Australian Sheepskin Association Inc.

Protecting and Promoting
Australian Made Sheepskin Products

Australian Sheepskin Association Inc.


SAVE OUR AUSSIE ICON! The Great Australian Ugg Boot!


Many of you will have read that an American company (Deckers Outdoor Corporation {Deckers}), who use the label UGG Australia, had their lawyers send out threatening letters to most if not all manufacturers and retailers in Australia selling ugg boots.  In essence, Deckers claimed to own the trademark “ugg” which has been trademarked in the U.S. and “ugh” and “ugh-boots” which were old, unused trademarks they purchased in Australia in 1996.  (It has always been and still is, our contention that these Australian trademarks should never have been registered (1971) as they were common terms for sheepskin boots decades before being registered.

When the first U.S. trademark was going through in the U.S., when asked by the U.S.A. federal trademark office’s examiner, Susan Heller, on March the 7th 1986 “what is the significance of the term ugg?”, she was told under oath that “There is no significance of the term ugg in the relevant trade or industry.”  This is despite the fact that many years prior, ugg, ug and ugh were all generic terms for sheepskin boots and were so much a part of popular culture, they were referenced in Australian dictionaries and had been advertised as ‘ugg boots’ in U.S. magazines as early as 1970 (we actually have a 1970 edition of one of these magazines).

Deckers argued that they had spent millions of dollars in marketing the term ‘ugg’.  What about the millions spent for at least 70 years by Australian manufacturers?  Proper due diligence would have yielded the term’s genericness.

Trademark law clearly states that no protection exists for generic words.  Handing over exclusive use to any one company would end up in the loss of jobs and businesses because none of the small businesses involved could afford to re-educate customers to search on a NEW common term or terms. Don’t forget that most of these small Australian businesses operate on the internet where search terms are the ONLY way to be found.  So developing a new name was just not a solution.

For two years members of the Australian Sheepskin Association (ASA) searched for hard evidence that the ugg words in all spellings were generic. Thousands of references were found in magazines, newspapers and telephone directories in Australia, the U.S. and the U.K. going back to 1936.  Many other documents were found with reference to “thigh high sheepskin Fug boots as early as 1916, which were worn by pilots and navigators in open-cockpit aeroplanes in World War I.  Dozens of Statutory Declarations were made by people who had been in the ugg boot manufacturing industry for the past 50 years stating that sheepskin boots had always been referred to as ugg boots with various spellings.
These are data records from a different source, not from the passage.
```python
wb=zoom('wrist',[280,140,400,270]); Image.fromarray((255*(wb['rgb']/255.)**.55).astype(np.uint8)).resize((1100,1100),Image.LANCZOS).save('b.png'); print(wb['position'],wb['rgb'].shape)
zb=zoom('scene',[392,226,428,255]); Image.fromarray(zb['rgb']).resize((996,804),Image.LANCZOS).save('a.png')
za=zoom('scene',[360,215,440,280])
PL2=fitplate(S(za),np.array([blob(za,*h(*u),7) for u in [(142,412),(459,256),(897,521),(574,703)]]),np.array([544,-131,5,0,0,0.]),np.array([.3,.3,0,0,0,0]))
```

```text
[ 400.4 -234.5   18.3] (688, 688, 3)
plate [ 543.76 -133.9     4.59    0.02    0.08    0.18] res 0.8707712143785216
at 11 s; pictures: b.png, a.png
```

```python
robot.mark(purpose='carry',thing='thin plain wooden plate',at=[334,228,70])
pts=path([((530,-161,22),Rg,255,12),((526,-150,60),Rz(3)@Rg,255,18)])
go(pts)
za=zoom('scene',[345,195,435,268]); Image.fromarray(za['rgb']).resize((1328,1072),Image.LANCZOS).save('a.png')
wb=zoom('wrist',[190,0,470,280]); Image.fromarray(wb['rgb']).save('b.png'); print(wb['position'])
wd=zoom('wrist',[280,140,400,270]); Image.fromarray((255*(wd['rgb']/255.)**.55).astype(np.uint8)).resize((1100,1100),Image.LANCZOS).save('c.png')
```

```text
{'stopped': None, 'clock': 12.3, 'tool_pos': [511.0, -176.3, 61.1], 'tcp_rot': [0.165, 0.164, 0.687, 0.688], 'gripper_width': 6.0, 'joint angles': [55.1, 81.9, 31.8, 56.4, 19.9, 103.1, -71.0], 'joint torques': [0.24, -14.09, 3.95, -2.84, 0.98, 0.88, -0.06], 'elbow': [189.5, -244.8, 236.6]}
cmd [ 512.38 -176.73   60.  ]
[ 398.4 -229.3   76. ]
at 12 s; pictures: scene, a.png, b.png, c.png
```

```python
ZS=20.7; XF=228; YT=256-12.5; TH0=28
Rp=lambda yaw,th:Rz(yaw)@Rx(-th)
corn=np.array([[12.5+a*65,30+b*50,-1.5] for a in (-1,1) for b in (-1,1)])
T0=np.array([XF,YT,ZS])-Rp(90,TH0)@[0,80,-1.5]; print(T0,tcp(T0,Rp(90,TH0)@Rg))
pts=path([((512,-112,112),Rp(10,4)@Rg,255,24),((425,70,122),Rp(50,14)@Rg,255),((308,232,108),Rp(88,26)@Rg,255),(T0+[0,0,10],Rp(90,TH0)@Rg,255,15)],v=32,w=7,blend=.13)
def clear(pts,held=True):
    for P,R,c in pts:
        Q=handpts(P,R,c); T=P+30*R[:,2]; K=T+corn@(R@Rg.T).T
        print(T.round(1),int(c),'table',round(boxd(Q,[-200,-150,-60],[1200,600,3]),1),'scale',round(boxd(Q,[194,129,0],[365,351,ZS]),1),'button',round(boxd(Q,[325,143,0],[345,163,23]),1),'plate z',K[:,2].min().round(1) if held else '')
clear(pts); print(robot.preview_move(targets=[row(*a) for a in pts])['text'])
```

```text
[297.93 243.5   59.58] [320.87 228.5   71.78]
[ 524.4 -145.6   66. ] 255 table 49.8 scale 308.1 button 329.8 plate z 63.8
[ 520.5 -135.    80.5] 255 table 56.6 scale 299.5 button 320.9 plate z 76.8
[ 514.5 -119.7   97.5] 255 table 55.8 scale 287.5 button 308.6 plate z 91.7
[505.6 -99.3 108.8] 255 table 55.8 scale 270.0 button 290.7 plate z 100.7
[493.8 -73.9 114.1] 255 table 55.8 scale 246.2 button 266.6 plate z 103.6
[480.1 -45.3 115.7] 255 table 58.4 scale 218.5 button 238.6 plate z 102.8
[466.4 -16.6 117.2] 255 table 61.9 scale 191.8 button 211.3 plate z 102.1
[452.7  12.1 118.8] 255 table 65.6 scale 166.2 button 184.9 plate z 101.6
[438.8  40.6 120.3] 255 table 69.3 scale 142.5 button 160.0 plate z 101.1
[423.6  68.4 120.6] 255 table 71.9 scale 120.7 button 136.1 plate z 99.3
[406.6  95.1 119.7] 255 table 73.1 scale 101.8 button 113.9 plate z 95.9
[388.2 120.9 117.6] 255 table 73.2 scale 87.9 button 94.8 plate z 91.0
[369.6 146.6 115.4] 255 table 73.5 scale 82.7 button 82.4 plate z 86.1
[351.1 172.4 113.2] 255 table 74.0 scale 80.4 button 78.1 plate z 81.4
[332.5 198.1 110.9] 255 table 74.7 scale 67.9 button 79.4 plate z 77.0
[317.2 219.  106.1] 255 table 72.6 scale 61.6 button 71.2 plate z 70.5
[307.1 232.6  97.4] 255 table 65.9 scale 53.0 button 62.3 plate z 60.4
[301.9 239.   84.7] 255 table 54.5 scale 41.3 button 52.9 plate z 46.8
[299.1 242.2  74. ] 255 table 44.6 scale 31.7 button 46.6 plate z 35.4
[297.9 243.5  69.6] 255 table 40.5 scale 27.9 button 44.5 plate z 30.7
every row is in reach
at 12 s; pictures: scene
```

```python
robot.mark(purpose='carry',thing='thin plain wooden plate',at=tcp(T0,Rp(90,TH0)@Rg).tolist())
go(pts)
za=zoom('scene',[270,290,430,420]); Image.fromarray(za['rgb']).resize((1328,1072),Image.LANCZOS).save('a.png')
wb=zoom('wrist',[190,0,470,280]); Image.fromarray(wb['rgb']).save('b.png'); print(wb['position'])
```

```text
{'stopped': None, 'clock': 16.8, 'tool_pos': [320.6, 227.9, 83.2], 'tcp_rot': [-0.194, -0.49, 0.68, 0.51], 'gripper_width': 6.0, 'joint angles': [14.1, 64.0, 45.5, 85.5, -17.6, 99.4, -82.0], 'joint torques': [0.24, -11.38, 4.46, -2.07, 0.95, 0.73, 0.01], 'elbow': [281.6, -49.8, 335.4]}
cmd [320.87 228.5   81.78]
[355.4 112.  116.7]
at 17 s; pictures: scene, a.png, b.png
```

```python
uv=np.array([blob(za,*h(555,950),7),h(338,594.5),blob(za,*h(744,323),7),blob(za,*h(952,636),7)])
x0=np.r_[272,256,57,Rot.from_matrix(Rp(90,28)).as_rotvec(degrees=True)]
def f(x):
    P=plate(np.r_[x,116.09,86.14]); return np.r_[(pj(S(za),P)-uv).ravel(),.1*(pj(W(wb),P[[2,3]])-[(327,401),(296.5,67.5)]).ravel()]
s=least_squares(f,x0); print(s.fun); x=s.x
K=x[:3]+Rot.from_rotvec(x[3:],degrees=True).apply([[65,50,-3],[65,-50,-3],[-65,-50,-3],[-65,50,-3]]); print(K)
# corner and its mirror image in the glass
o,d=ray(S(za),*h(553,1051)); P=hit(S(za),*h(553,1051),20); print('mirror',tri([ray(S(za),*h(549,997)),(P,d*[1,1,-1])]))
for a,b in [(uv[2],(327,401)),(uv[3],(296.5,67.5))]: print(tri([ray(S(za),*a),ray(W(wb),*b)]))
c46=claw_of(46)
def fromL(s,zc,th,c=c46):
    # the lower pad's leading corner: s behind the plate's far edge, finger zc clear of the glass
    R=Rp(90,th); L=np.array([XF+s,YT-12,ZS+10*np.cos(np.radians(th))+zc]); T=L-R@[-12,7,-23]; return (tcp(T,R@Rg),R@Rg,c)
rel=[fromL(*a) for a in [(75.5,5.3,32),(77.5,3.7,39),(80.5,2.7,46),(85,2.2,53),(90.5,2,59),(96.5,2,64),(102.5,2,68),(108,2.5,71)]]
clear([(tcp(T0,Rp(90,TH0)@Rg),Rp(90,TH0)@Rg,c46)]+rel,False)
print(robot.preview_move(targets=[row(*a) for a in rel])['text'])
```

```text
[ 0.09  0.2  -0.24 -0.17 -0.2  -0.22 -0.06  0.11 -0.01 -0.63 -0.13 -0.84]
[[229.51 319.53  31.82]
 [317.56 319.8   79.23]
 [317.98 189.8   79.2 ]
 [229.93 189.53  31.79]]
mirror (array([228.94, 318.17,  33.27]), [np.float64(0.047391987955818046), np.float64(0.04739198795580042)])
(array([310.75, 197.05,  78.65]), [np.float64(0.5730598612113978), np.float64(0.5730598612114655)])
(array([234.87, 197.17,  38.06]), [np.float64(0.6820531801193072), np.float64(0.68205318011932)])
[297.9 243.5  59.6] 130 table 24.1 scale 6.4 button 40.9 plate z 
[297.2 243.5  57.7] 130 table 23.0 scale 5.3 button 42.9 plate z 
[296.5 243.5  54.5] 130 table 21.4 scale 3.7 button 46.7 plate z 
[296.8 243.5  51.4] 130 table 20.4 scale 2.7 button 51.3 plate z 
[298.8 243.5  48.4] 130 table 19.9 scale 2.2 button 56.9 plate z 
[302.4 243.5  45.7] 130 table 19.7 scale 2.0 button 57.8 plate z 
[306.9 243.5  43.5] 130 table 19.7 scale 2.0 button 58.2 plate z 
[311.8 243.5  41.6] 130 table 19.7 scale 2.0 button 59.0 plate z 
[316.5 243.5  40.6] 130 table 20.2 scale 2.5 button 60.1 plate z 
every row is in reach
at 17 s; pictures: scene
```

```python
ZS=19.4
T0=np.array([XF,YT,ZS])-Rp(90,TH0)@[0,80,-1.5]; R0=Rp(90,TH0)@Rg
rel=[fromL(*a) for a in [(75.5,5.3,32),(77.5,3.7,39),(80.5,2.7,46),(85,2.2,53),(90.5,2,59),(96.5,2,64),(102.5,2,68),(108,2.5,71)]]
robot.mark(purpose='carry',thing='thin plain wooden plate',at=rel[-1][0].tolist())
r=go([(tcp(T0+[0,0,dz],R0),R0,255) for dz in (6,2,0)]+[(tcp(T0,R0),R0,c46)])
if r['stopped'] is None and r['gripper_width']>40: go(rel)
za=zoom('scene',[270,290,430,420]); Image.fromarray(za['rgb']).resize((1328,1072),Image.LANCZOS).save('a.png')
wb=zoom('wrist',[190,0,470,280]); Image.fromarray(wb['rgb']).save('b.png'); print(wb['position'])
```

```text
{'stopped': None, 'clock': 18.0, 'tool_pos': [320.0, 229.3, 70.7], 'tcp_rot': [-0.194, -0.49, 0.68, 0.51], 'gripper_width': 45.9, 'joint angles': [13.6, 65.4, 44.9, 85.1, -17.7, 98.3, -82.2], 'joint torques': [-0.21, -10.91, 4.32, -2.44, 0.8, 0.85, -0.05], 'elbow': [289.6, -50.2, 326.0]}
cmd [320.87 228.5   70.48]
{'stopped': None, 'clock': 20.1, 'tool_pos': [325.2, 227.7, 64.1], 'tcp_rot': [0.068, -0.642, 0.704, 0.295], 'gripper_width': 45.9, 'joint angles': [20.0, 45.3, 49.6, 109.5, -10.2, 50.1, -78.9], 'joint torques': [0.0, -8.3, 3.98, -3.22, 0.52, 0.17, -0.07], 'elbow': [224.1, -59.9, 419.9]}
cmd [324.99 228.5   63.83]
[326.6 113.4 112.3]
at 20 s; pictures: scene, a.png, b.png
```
In November 2005 Uggs-N-Rugs finally had a hearing with the Australian Trademarks Office (IP Australia) where their Trademark Attorney and Barrister presented the evidence and their case to have Deckers trademark for “ugh-boots” removed from the Register. 

On 16th January 2006, the Trademarks Office handed down their decision that the evidence was “overwhelming” that the terms ‘ugg boots’, ‘ug boots’ and ‘ugh boots’ were generic terms and could be used by anyone in Australia to refer to sheepskin boots, and that the trademark ‘ugh-boots’ be removed from the Register. A complete copy of this decision is available online.

The ASA had applied for the removal of the trademark ‘ugh’ and as a result of the above decision, had their attorneys write to Deckers attorneys asking them to withdraw this trademark voluntarily.  This they did and their ‘ugh’ trademark was also removed from the Register.

Deckers still own trademarks for the word ‘ugg’ in many countries for sheepskin footwear, but they can no longer legally threaten businesses in Australia from using the term in Australia. 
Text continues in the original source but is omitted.